说实话 , 我对自己的评价 , 编辑大概能算二流 , 虽然自己编过的书 , 得意的还不少 , 像“思想者文库”“三尺书架”和《塞尔彭自然史》《钓客清话》《昆虫记》(全译本)等等 , 只是离开编辑岗位做管理工作长达十余年 , 荒废了时间 , 错过了时机 。
至于写作 , 似乎只是工作的必须或圆梦的手段 , 对此我也有过记录:“作为一名图书编辑 , 对写作一直心存敬畏 , 然而常常是眼高手低 , 非不得已 , 才提起笔来 。 从业以来 , 我的文字 , 基本上都是围绕所编的书而作的‘应用文’ 。 近年 , 因机缘巧合 , 让我拿起了笔 , 以照片为线索 , 写了一组文字 , 由此体会了写作的乐趣 , 也理解了‘表达的欲望’是一种怎样的体验(多年前 , 跟林贤治先生闲聊 , 他说自己有一种抑制不住的表达的欲望 , 当时我似懂非懂) 。 也是这些年 , 我体会了以文会友的乐趣 。 ”对自己文字的评价 , 也许算个三流 , 甚至不入流 。 最让我有成就感的 , 还是业余爱好取得的成果 , 比如摄影、观鸟文化史的探究 。
高烧不止的摄影爱好,有一个人文学者拍摄计划
摄影是我终生不渝的一个爱好 。 小时候 , 父亲特别注意培养我的兴趣特长 , 对画画尤其用心 , 带我访遍了湖南师大艺术系的老师 , 还有湖南艺术学院的周达先生 。 后来是我自己坚决不画了 , 因为一个老师悄悄跟我说了实话 。 但画画应该是我后来摄影艺术素养的一个准备 。
摄影兴趣的发端 , 大概在中学 。 读高中时(70年代末) , 家里终于有了一台飞利浦的黑白电视 。 看过的节目大多无印象了 , 现在记得的只有一个画面:一个英俊少年将小巧的照相机(后来我才知道 , 那是一台135mm单镜头反光照相机)装在三脚架上聚精会神地拍摄螳螂(注:此处记忆模糊 , 可能是在一个洞口拍摄反复进出的一只小动物 , 比如田鼠之类) , 拍一张 , 转一张片 , 流畅简洁 , 一气呵成 。 啥时候能拥有一台成了我的人生梦想 。
读大学时 , 偶尔有机会借同学的相机拍拍照 , 借系里学生会的暗房设备冲晒 。 母亲知道我的兴趣 , 省吃俭用积攒了一笔钱 , 有一天忽然拿出两百元让我买相机 , 于是我拥有了一台凤凰205 。
当时 , 我们两兄妹都在上学 , 母亲教小学 , 工作繁重 , 家务繁杂 , 家境并不宽裕 。 母亲积劳成疾 , 过早地疾病缠身 , 可她对我们的关注却从来没有停驻 , 总是以一种看似不经意的方式 , 满足我们的兴趣爱好 , 促成我们的梦想 。
我买过不少相机 , 最值得记录的 , 除前面提到的凤凰205外 , 按时间顺序有:美能达300、尼康FM3a、尼康FM2、理光GR1、尼康D200、尼康D800 , 目前用尼康D850 。

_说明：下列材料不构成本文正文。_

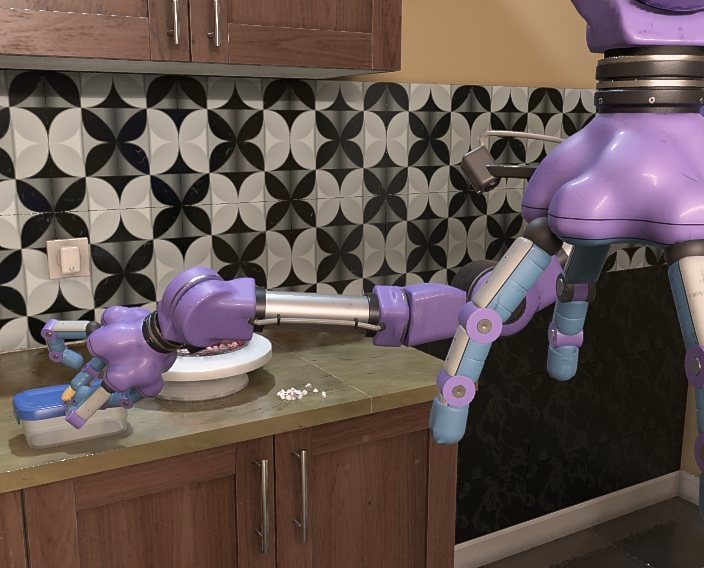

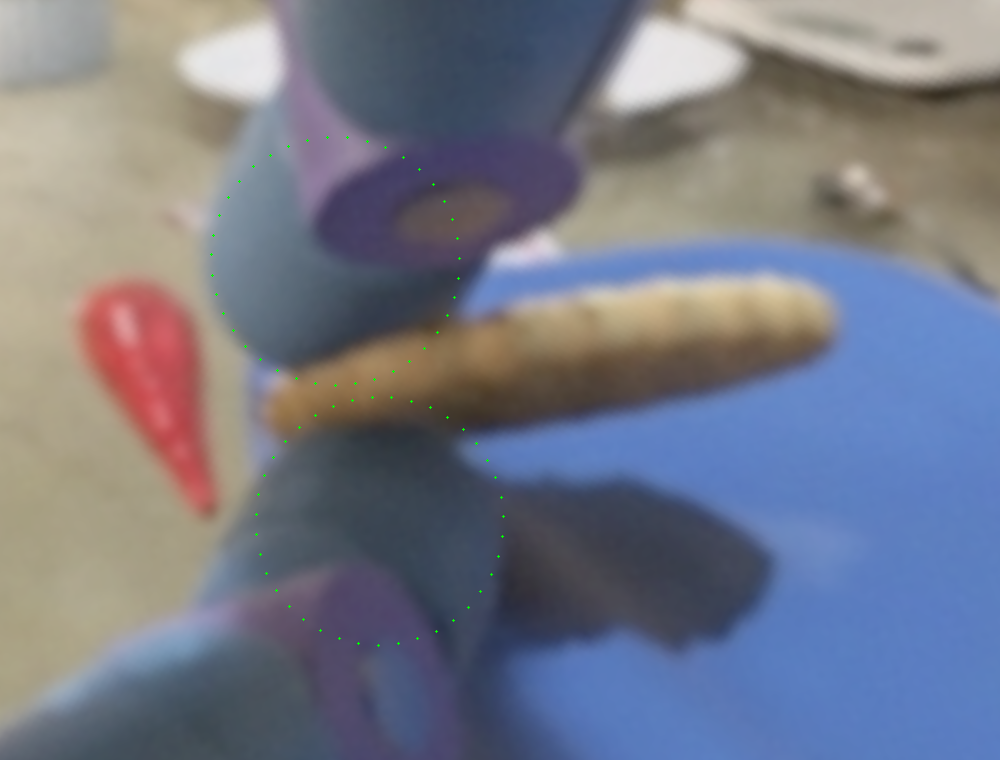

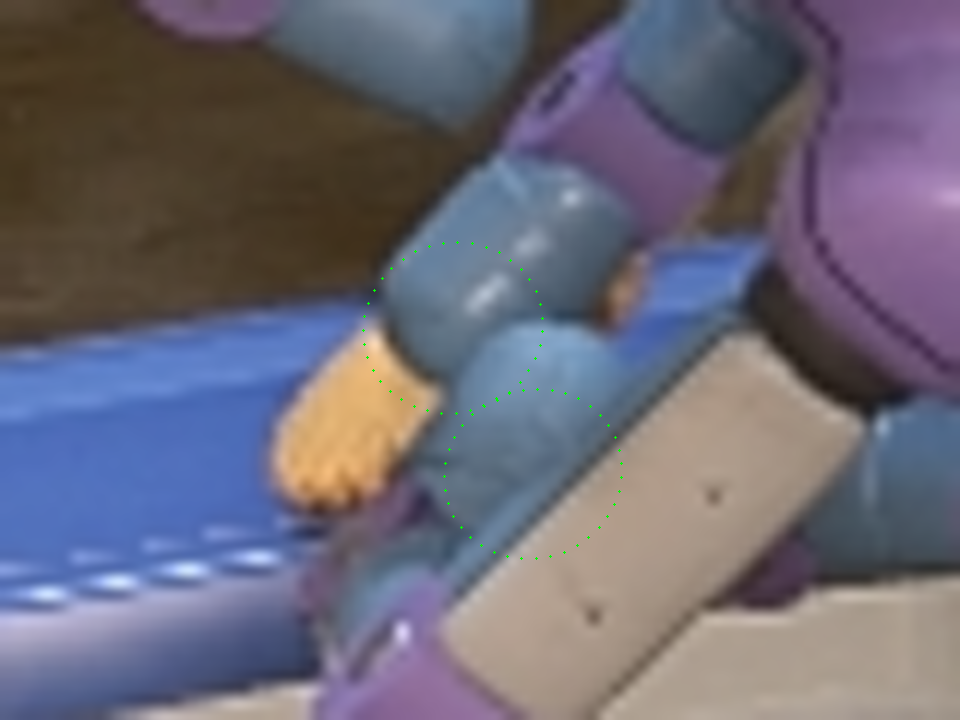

照相技术 , 纯靠自己揣摩 。 基础的一步应该说很扎实 , 那是上世纪90年代初 , 《体坛周报》采访人员彭子诚兄将珍藏的《美国纽约摄影学院摄影教材》(上下册、白皮 , 市面上无法买到)借给我 , 几年后还回去时 , 书已经被我翻烂了 。 后来我还读过不少书 , 比如坎贝尔《摄影名作的诞生》、霍瓦《摄影大师对话录》、桑塔格《论摄影》、罗兰巴特《明室——摄影纵横谈》、阮义忠《当代摄影大师——二十位人性见证者》等等 。
1995年 , 高莽先生曾建议我以文化人为专题进行拍摄 。 遗憾的是 , 当时我觉得没有条件 , 连出差的机会都不多 , 敲开学者门的难度更大 。 没有专题 , 就没有目标 , 啥都拍 , 啥都拍不好 , 纯粹瞎玩!还有一个原因 , 一个人自己玩 , 所谓独学无友 , 孤陋寡闻 。
一直到2004年下半年 , 我主持《随笔》杂志后 , 摄影的爱好才得以聚焦 , 摄影的水平才有了一个爆发 。 因为平台的便利 , 让我有机会频繁接触文化人、学者;因杂志栏目的需要 , 我对一批外国摄影家的肖像摄影进行了研究;因为渴望交流 , 我拜访了北京、上海的不少摄影师 , 跟他们切磋 。